78 % des commissaires aux comptes échappent à tout contrôle, 96 % n’ont jamais signalé de soupçon de blanchiment, et plus de dix scandales financiers majeurs ont ébranlé le pays en dix ans.

Deux décennies après l’entrée en vigueur de la loi n°2005-96 sur la transparence financière, le système tunisien de surveillance des comptes affiche un bilan désastreux.
Réuni samedi à l’occasion du 7e forum du Centre tunisien de gouvernance des entreprises (CTGE), rattaché à l’IACE, Fayçal Derbel, président du centre, n’a pas caché son inquiétude. Face à l’accumulation des dysfonctionnements, il réclame une révision complète du système actuel.
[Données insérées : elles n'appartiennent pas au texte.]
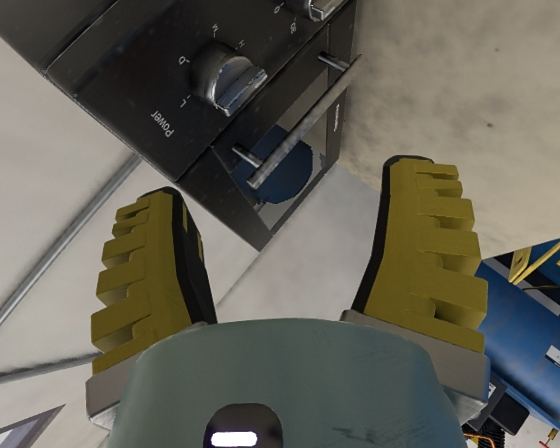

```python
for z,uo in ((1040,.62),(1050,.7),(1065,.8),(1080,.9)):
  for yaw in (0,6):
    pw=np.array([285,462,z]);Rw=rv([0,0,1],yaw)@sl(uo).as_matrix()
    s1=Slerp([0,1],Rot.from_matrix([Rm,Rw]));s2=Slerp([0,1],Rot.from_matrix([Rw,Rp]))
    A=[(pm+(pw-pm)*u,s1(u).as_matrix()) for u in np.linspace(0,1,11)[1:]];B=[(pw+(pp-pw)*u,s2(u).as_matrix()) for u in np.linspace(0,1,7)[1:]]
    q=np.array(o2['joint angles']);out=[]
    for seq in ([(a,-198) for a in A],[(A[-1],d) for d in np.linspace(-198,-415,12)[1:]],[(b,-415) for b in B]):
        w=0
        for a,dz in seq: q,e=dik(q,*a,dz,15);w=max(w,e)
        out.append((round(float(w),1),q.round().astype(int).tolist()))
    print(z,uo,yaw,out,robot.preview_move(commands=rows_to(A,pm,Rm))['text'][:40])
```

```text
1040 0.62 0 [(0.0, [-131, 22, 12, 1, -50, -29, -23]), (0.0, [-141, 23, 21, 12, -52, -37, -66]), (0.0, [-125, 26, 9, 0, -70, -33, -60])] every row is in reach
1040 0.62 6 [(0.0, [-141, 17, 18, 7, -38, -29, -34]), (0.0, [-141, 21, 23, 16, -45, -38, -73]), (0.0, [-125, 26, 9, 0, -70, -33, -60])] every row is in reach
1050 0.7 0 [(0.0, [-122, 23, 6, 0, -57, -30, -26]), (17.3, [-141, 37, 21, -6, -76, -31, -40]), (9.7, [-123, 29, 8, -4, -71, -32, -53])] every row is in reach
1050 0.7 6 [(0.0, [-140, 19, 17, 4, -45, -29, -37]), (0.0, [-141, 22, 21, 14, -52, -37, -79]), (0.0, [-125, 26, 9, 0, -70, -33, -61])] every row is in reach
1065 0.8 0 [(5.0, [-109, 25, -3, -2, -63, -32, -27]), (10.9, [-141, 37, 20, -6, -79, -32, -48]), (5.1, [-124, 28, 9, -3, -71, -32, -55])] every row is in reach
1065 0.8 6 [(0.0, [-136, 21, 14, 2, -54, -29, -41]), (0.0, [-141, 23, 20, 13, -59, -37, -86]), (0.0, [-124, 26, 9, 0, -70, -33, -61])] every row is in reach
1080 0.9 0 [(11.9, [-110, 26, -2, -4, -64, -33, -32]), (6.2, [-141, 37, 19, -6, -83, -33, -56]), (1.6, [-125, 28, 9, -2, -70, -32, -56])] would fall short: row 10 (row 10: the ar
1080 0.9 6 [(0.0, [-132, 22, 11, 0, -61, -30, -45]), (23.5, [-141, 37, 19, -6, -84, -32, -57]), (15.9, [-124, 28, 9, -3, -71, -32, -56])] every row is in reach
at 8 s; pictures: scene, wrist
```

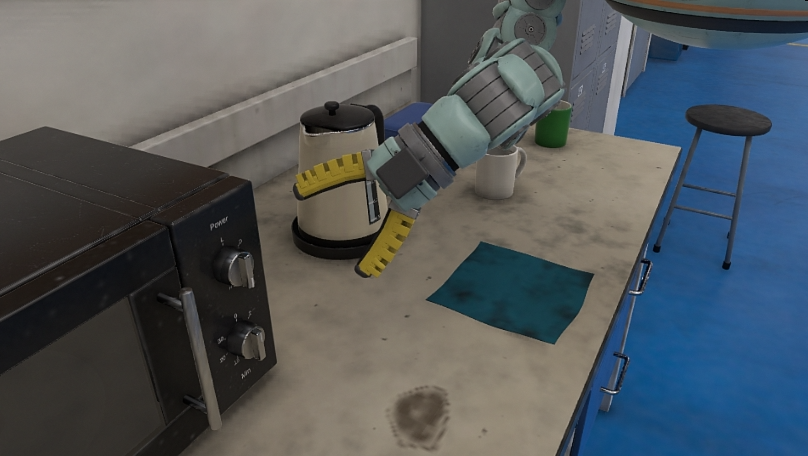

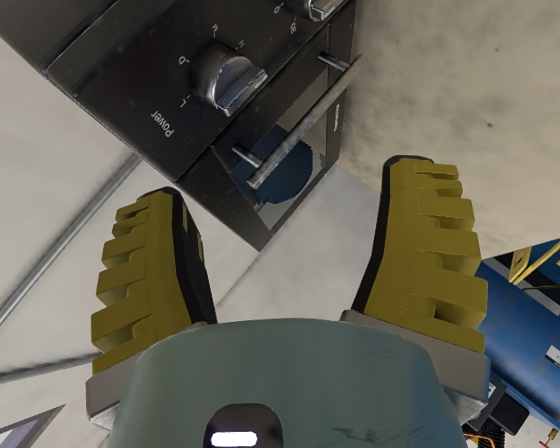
Première recommandation : mettre fin à la fragmentation des contrôles et confier la supervision à une autorité centrale et autonome. Derbel évoque explicitement le modèle américain du PCAOB (Public Company Accounting Oversight Board), une idée qui circule en Tunisie depuis plus de dix ans sans jamais se concrétiser. Selon lui, seule une instance indépendante et dotée de moyens suffisants pourrait garantir une surveillance cohérente et efficace de la profession comptable.

Le président du CTGE insiste également sur la nécessité d’abandonner l’approche purement procédurale qui a prévalu jusqu’ici. À ses yeux, multiplier les textes réglementaires ne sert à rien si une culture de responsabilité collective ne s’enracine pas. Il appelle à un changement de mentalité : passer du respect formel des règles à une véritable adhésion aux principes de gouvernance.

Parmi les autres propositions discutées lors du forum : conditionner l’inscription au Registre National des Entreprises à la désignation effective d’un commissaire aux comptes, et imposer des critères rigoureux – académiques et professionnels – pour l’accès aux fonctions d’administrateur. L’objectif affiché : transformer la sécurité financière en « réalité tangible », et non plus en simple « illusion législative ».

Une enquête qui met à nu les failles du système

Ces propositions prennent appui sur une enquête de terrain menée par le CTGE auprès de 120 acteurs économiques : 60 experts-comptables et 60 entreprises non financières. Les résultats, présentés lors du forum, dressent un portrait alarmant des pratiques en vigueur.
Du côté des commissaires aux comptes, la situation est paradoxale. Près de trois professionnels sur quatre affirment avoir décliné des missions pour préserver leur indépendance. Pourtant, plus de la moitié d’entre eux reconnaissent ne disposer d’aucune procédure formalisée pour évaluer les risques liés à cette indépendance. Plus inquiétant encore : 78 % déclarent n’avoir subi aucun contrôle externe au cours des trois dernières années. Un vide de surveillance qui favorise l’impunité.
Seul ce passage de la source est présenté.